Realistically, these vertical farms “will never grow enough to feed cities,” said Danielle Nierenberg, cofounder of the nonprofit Food Tank. Grains like wheat, for instance, simply require more space than a warehouse can ever provide. But at the very least, she said, they bring some fresh food to urban communities, and may one day even create a new type of urban green space.
Bowery grows its greens hydroponically in a commercial warehouse in Kearny, New Jersey. The company says its farm requires 95% less water than a traditional farm and uses no pesticides or chemicals — and its location means its greens need to travel less than an hour to make it onto Manhattan restaurant plates.
These products can’t be called organic — that label —so Bowery describes the model as “post organic.”
“This is the next evolution in produce,” said Fain. “The USDA’s organic standards were written at a time when the technology that’s available today simply didn’t exist.

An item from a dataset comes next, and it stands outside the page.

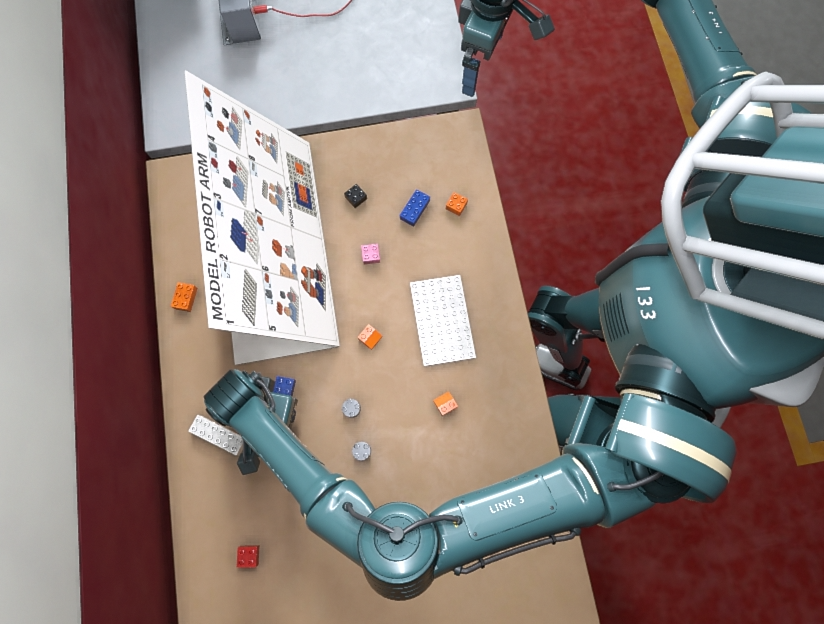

The high startup costs associated with these ventures — the lights, the software, the urban real estate — mean the risks are also high. “Unless you’re in a place with geothermal power, this can be very energy inefficient,” said Food Tank’s Nierenberg. “In the same way we romanticize rural agriculture, we can romanticize growing food in urban places.”
In January, the hydroponic farm FarmedHere closed its 90,000 square foot facility in Chicago and pulled the plug on plans to invest $23 million in a new farm in Louisville, Kentucky. The company’s high labor and energy costs meant it needed to sell huge volumes of produce to break even, CEO Nate Laurell the Chicago Tribune. “The more I learned about the reality of farming, it led to a change of strategy”
Atlanta vertical farm PodPonics closed last year. Its co-CEO Matt Liotta recently spoke of the tough realities of the business at an industry conference. PodPonics achieved a cost per pound of $1.36 — less than the cost of shipping organic lettuce from California. The company had an offer from Kroger to order $25 million woth annually, if it could build the farm to support it.
“This was our wildest dream, we were ready to go, this was everything we wanted. And then we realized how much capital this was going to require, how many people we were going to have to hire,” said Liotta. “We were simply incapable of building everything they wanted.”
“This is really a manufacturing game,” Liotta said. “It is not an art. If you want to do art, get a garden.”